The biographies are displayed in the team room.
Expected Benefits
In a nutshell, personas are an answer to the observation that a designer who tries to please everybody ends up pleasing nobody because too many compromises kill the product’s integrity.
Instead, personas provide designers and developers with an anchor for justifying design choices: rather than appeal to vague notions of “ease of use”, they suggest questions of “what Amanda would do” or “whether Bob will understand” a given feature, interaction, or visual cue.
Because personas are part of the team’s shared assumptions, each team member is made aware of the consequences of design choices.

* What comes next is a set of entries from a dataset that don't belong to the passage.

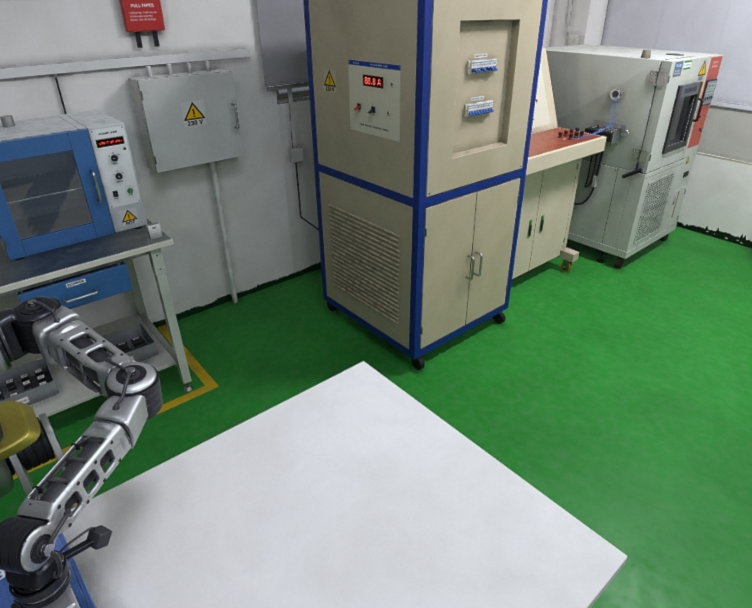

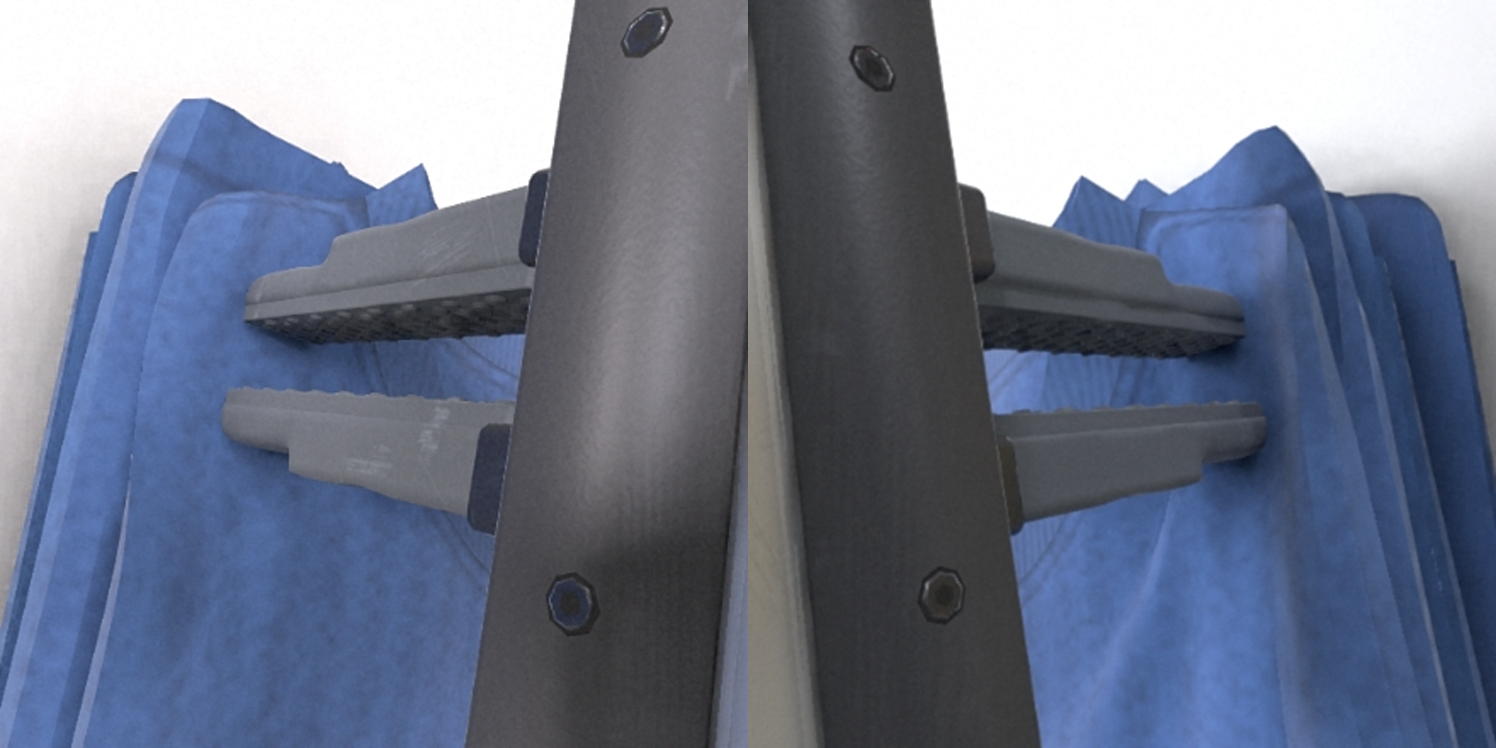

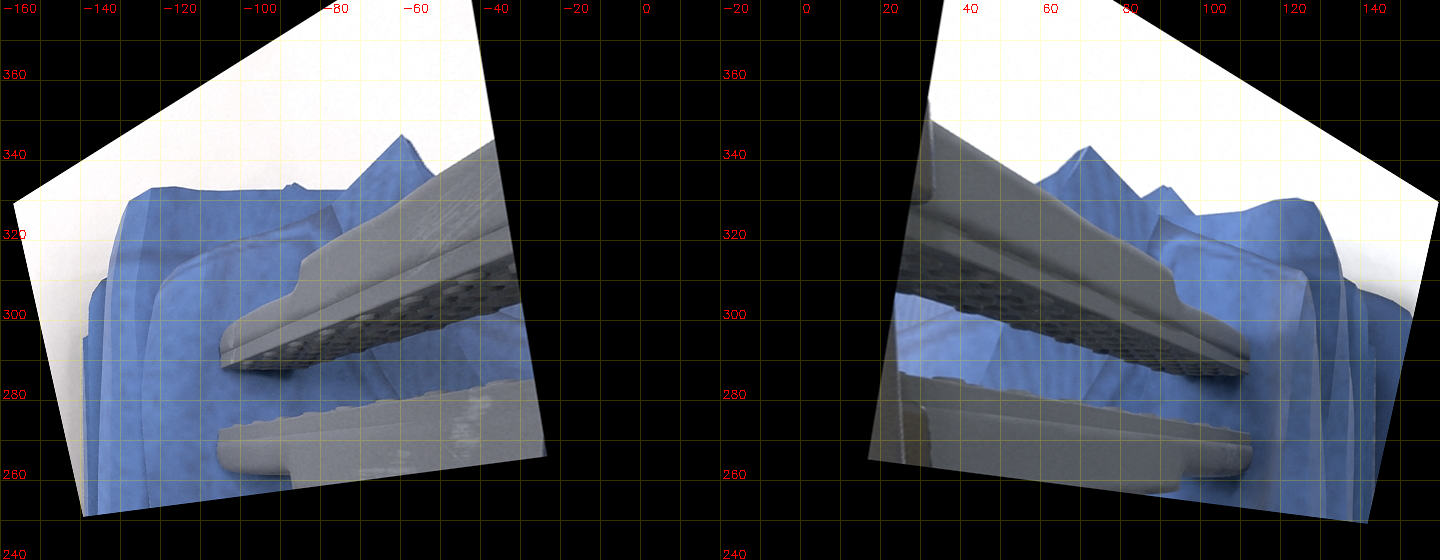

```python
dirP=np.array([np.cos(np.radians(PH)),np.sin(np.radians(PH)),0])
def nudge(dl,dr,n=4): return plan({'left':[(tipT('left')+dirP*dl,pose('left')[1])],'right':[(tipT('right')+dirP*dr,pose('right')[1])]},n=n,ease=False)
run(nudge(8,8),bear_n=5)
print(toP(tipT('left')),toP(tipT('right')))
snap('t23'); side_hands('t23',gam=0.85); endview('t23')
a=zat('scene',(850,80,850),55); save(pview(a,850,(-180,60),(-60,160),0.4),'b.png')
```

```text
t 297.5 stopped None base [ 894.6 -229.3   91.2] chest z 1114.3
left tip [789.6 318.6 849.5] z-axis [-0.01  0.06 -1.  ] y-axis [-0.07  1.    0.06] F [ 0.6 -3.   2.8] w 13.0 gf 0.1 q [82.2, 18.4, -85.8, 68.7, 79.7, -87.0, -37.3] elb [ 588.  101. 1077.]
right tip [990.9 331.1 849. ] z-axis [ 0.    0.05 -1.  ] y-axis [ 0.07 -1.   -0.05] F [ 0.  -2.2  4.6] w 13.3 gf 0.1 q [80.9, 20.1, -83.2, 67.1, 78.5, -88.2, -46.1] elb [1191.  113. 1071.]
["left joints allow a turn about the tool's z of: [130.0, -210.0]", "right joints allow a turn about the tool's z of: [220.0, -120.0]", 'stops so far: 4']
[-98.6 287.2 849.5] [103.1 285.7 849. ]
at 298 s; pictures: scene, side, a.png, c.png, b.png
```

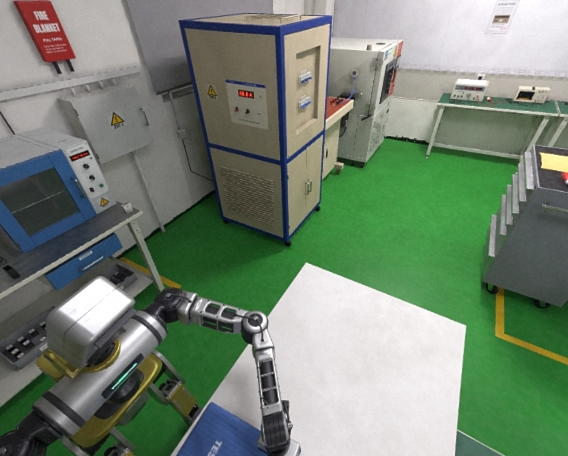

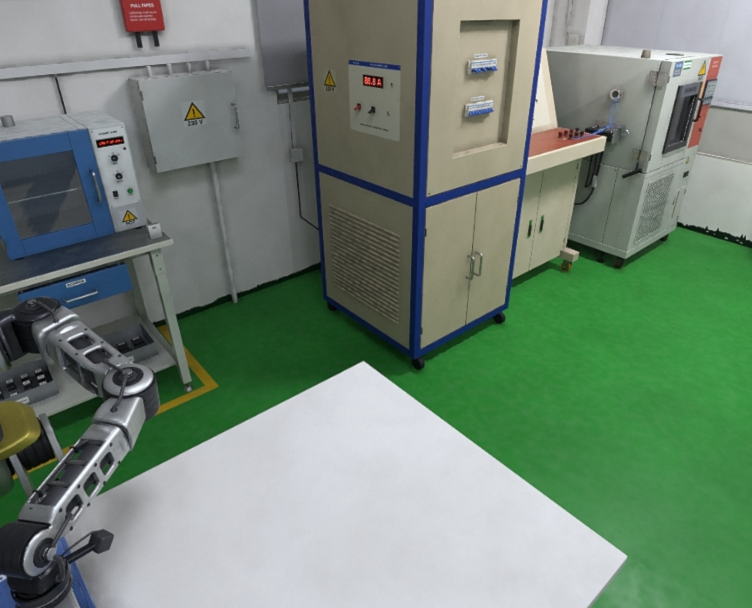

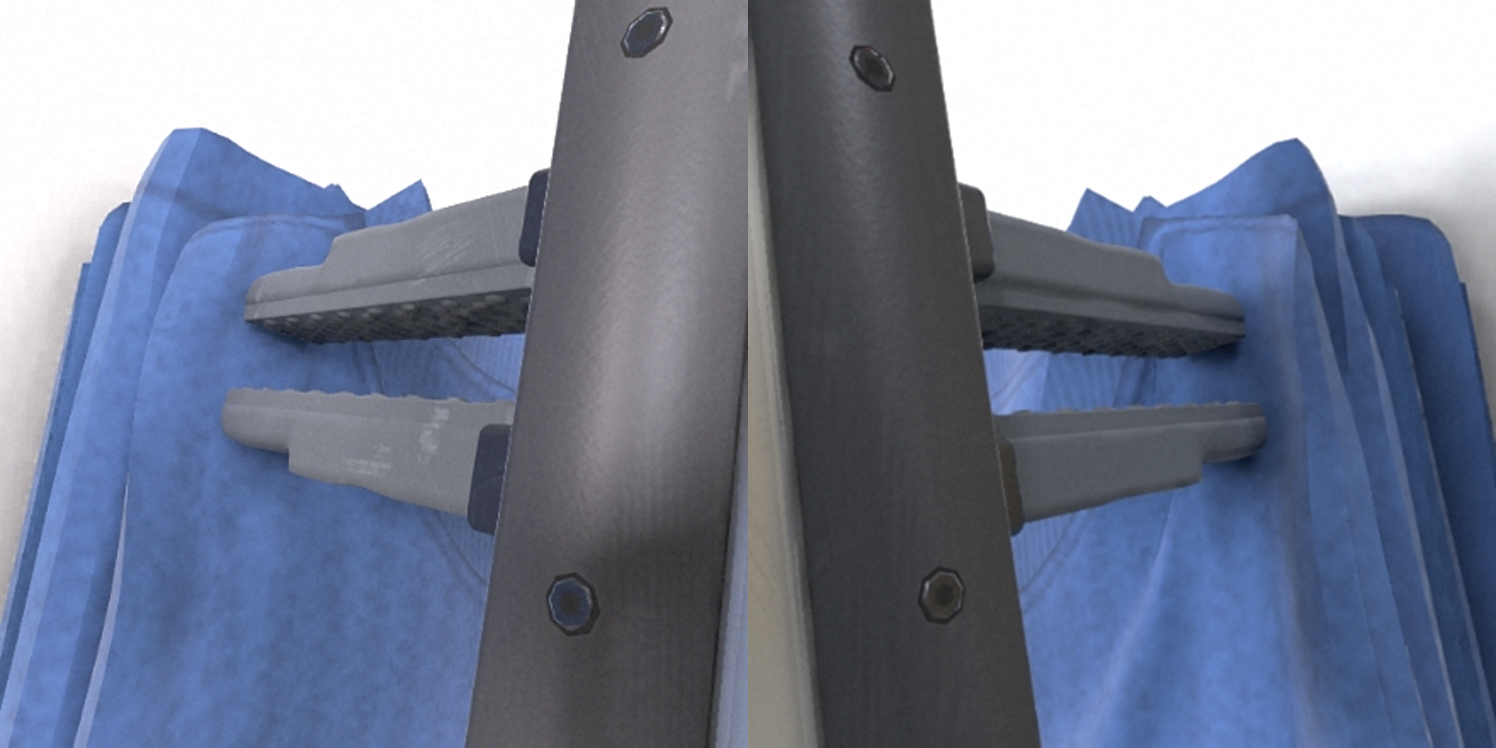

Knowing that the product will be used by “Eileen, 72, retired”, a developer will weigh more accurately the consequences of filling up a modal dialog with 50 tiny dials and settings, which would not necessarily be the case if they thought in terms of “the user”.
Common Pitfalls
Personas should not be confused with other conceptual tools used in defining software requirements or in product marketing:
- they are not “user roles” (such as sales person, administrator, etc.) primarily defined in terms of tasks or job descriptions; personas put the emphasis on goals and behaviors
- they are not “market segments” (such as “18-25s who exercise”) primarily defined in terms of demographic attributes; personas are users rather than buyers.
Academic Publications
Two interesting empirical studies examine this practice:
- “An Empirical Study Demonstrating How Different Design Constraints, Project Organization and Contexts Limited the Utility of Personas” by Ronkko et al. (2005) is a case study based on three projects, suggesting that ordinary corporate politics might undermine much of the benefits of the practice
- “Real or Imaginary: The effectiveness of using personas in product design” by Long (2009) is an experimental study, with a student population, which tends to confirm the benefits of the practice
Origins
- 1999: personas are first described in one chapter of Alan Cooper’s “The Inmates are Running the Asylum”, building on prior work in “Goal-Directed design”
- 2002: an early practitioner’s report discusses personas within the broader context: Jeff Patton’s “Hitting the Target: Adding Interaction Design to Agile Software Development” is perhaps the first formal description in an Agile context, although the topic has been discussed informally in mailing lists since at least 2000
- 2008: Alan Cooper’s keynote at Agile 2008 marked a formal reconciliation, of sorts, between Agile discourse and interaction design, which had long been perceived to be at odds; invited by “the Agile leadership” as an “outsider”, Cooper came to be perceived over the following year as very much an “insider”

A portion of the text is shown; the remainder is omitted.